According to the present invention, the gas atmosphere in the furnace can be adjusted and the contact between the inner wall of the furnace and the heating element can be suppressed, so that the consumption of the heating element can be suppressed and the life of the refractory material on the inner wall can be suppressed. Can be significantly extended. Further, since the high-temperature gas in the furnace can be extracted together with the molten slag from the outlet, the molten slag can be discharged without being excessively cooled. As a result, the incineration ash can be melted stably and continuously for a long time, and the incineration ash can be reduced in volume and harmless.

[Brief description of drawings]

FIG. 1 is a cross-sectional view showing the structure of an incineration ash melting treatment apparatus which is an embodiment of the present invention.

FIG. 2 is a sectional view taken along the line AA of FIG.

[Explanation of symbols]

1 ... Furnace body, 2 ... Lid, 3 ... Induction coil, 4 ... Slag outlet, 5 ...
Heating element, 6 ... Gas introduction pipe, 10 ... Incinerated ash, 11 ... Molten slag, 20, 21 ... Uneven inner wall, 30 ... Incinerated ash charging port, 3
1 ... Upper exhaust port, 32 ... Protective wall, 33 ... Lower exhaust port.

Front Page Continuation (72) Inventor Toshiaki Arato 7-1-1 Omika-cho, Hitachi City, Ibaraki Hitachi Ltd. Hitachi Research Laboratory (72) Inventor Kiyoyuki Nishikawa 800 Tomita, Ohira-machi, Shimotsuga-gun, Tochigi Prefecture Living Equipment Division, Hitachi, Ltd. (72) Etsuo Hashida, Inoue, Ohira-cho, Shimotsuga-gun, Tochigi Prefecture 800, Tomita Living Equipment Division, Hitachi, Ltd. (72) Hiroshi Miyadera, 7-1, 1-1, Mikamachi, Hitachi City, Ibaraki Prefecture Hitachi, Ltd., Hitachi Research Laboratory

Claims (4)

[Claims] 1. A treatment method in which a conductive heating element is laminated inside a furnace, and the conductive heating element is induction-heated to melt the incineration ash injected into the furnace. A method for melting incinerated ash, which comprises introducing and heating the conductive heating element in the gas atmosphere. 2. The incineration ash according to claim 1, wherein the gas is either an inert gas such as nitrogen, helium, or argon, or a reducing gas containing no oxygen, and the gas is continuously introduced into the furnace. Melt processing method. 3. An inner wall of an electromagnetic induction heating furnace is composed of a refractory material formed in a vertical direction in a concavo-convex shape, and a heat-resistant conductive material such as graphite or conductive ceramics is provided in the furnace in a columnar shape or a spherical shape. The heating element formed in the above is laminated, a gas introducing pipe is installed in the furnace, the induction coil of the electromagnetic induction heating furnace is energized, the heating element is heated in the introduced gas atmosphere, and the electromagnetic induction heating is performed.
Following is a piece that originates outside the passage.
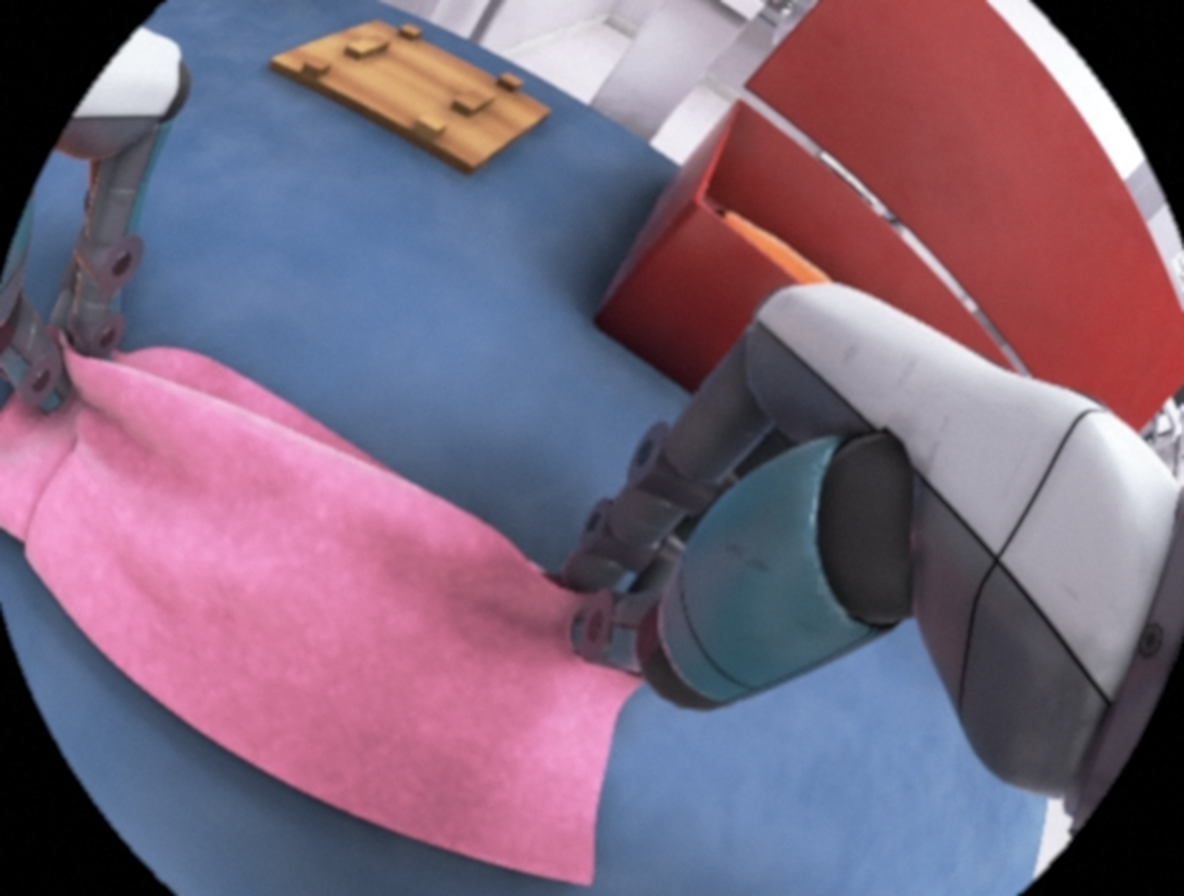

An incinerator ash melting treatment apparatus, characterized in that incinerated ash injected from a charging port provided at the top of a furnace is melted and molten slag is taken out from a slag port provided at the bottom of the electromagnetic induction heating furnace. 4. The lower exhaust gas according to claim 3, wherein the gas introduced from the gas introduction pipe is provided on a protective wall that is connected to surround an upper exhaust port provided at an upper part of the electromagnetic induction heating furnace and the slag port. A method for incinerating ash melting, in which the introduction gas and the gas generated in the furnace are sucked to the outside of the furnace through the suction port and the lower exhaust port.